Business must first survive: Think about growth later

The economy faces a delicate balance between survival and growth. Despite low inflation, high prices continue to strain businesses and consumers, which calls for fiscal discipline, prudent oil revenue use, and targeted support for small businesses.

Economist Fred Muhumuza calls for diversification, productivity, and moderate monetary policies as vital to ensure stability and sustainable recovery amid looming elections and global pressures.

What types of businesses should Ugandans prioritize for sustainability and growth?

Many entrepreneurs need to first focus on survival before thinking about sustainability and growth.

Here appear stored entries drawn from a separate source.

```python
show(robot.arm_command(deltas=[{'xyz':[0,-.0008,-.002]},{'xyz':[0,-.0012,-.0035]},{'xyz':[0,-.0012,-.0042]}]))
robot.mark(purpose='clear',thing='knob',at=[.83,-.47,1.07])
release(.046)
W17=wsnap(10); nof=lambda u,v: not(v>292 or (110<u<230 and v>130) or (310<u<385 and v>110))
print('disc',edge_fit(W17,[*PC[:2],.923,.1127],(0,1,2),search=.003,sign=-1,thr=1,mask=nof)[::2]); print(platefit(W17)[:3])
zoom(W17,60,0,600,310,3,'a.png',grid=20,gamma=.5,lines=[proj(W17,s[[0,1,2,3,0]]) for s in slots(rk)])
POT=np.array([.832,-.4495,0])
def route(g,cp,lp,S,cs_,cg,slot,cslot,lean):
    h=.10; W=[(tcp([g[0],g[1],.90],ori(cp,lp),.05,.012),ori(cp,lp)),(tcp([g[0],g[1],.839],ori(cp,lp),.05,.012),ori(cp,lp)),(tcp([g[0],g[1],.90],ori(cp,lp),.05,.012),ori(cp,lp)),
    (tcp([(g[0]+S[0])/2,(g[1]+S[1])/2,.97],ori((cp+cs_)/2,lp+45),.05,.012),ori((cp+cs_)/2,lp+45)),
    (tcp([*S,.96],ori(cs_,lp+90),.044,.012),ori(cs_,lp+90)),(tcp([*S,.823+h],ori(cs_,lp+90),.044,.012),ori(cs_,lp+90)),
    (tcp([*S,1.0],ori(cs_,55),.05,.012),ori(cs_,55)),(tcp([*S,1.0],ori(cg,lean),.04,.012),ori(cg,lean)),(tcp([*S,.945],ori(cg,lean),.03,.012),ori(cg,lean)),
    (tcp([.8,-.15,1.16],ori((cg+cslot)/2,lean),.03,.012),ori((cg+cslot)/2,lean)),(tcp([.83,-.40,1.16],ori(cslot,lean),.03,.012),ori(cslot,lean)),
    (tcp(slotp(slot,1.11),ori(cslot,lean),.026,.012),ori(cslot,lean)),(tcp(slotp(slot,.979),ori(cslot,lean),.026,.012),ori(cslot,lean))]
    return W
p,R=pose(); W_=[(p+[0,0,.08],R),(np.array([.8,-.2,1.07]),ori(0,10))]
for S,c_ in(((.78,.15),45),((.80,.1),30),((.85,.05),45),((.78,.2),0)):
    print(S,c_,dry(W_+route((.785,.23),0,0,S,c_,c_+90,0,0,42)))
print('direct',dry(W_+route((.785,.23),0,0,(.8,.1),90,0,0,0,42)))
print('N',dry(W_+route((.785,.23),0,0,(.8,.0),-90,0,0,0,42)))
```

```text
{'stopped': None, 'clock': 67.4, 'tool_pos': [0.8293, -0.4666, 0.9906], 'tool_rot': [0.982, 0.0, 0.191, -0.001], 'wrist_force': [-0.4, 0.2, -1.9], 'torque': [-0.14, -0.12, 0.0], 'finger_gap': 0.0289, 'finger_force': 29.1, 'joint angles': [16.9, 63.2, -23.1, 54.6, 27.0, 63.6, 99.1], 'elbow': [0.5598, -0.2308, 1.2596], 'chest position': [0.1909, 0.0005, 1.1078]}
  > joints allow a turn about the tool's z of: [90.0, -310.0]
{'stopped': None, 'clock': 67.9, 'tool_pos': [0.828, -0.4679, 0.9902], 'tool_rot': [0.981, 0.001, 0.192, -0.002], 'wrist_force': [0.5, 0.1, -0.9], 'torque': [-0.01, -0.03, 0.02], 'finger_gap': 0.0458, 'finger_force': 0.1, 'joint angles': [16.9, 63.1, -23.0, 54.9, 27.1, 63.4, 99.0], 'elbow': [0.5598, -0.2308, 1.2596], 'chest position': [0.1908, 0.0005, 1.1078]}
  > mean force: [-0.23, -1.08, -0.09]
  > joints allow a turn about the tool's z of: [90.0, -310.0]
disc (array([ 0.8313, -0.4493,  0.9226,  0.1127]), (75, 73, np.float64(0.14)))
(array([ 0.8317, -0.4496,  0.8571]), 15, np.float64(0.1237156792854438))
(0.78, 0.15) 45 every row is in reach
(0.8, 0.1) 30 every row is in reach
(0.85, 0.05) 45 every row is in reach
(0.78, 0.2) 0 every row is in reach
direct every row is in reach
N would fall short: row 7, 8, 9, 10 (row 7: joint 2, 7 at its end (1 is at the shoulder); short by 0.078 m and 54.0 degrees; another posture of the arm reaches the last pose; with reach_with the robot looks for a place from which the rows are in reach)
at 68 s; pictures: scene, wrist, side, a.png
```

Depending on available capital, it’s wiser to invest in fast-moving ventures with quick turnover, such as salons, restaurants, foodstuffs, garages and spare parts, transport services, and other consumables.

Avoid tying up money in slow-moving items that sell once in a while unless you have the financial muscle to hold stock for long periods.

Inflation seems low on paper, but ordinary Ugandans still feel economic pressure. Why the mismatch?

Inflation measures the rate of price increase, not the price level itself. People are affected by high price levels, which erode purchasing power even when inflation is low.

When demand falls because people can’t afford goods, inflation may remain subdued, yet people still feel poorer.

The real solution is to raise incomes moderately while curbing unnecessary public spending, rather than freezing wages out of fear of inflation.

With elections approaching, what economic risks or opportunities do you foresee afterward?

We could see a wave of inflation if government spending remains high, particularly around election-related activities.

Counter-cyclical policies, reducing certain expenditures while others rise, are essential. Without this balance, key sectors such as health, education, and infrastructure may suffer. The greater risk is poor service delivery, though inflation cannot be ruled out.

What lessons from the 2011 economic crisis can help Uganda avoid instability?

The main lesson is restraint. Limit public spending to essential services and maintain fiscal discipline.

Overspending during political cycles leads to the same inflationary and service-delivery challenges we saw in 2011.

How can Uganda ensure that oil production benefits its citizens?

Oil is merely a source of revenue; the true test lies in how we use it. The so-called ‘oil curse’ isn’t caused by oil itself but by weak institutions and poor governance.

Uganda must strengthen its systems, ensure transparency, and invest oil revenues wisely. If not, we risk following the path of Nigeria or Angola instead of success stories like Qatar, the UAE, or Malaysia.

How important is diversification, and where should Uganda focus?

Diversification is crucial, though Uganda is already diversified in low-yield sectors. Agriculture, trade, and services bring limited returns for most players.

To move forward, we must focus on boosting productivity through modern technology, ICT, and efficient farming, reducing costs related to borrowing, infrastructure, and corruption, and investing in high-yield sectors such as digital services and mineral extraction.

Government must also seek to reform taxation, targeting high-income earners and ensuring fair redistribution through better public services.

How can Uganda cushion itself from global economic shocks?

Shielding completely is impossible; adaptation is key. Maintaining strong foreign reserves and a manageable fiscal deficit are traditional buffers.

Currently, Uganda’s reserves cover 3.9 months of imports, below the preferred 4.5 months, while the fiscal deficit is projected to rise from 4.7 percent in the 2023/24 financial year to 6.4 percent this financial year.

Export growth offers some relief, but dependence on transit gold is risky. Trade disruptions, wars, and protectionist policies also remain serious threats.

What support do Ugandan businesses need from government right now?

Local enterprises need reliable, affordable business support services and a stronger domestic market. Reducing costs, such as rent, taxes, and interest rates, will help businesses survive.

Because many small businesses fund their owners’ livelihoods, addressing household costs like healthcare and transport indirectly strengthens business resilience.

Is the current policy effective in maintaining price stability?

Prices are generally stable due to a strong shilling, high interest rates, and restrained wage growth.

However, this tight policy stance limits investment and job creation.

Government needs a moderate adjustment, loosening slightly to encourage productive borrowing, support exports, and create jobs without jeopardizing stability.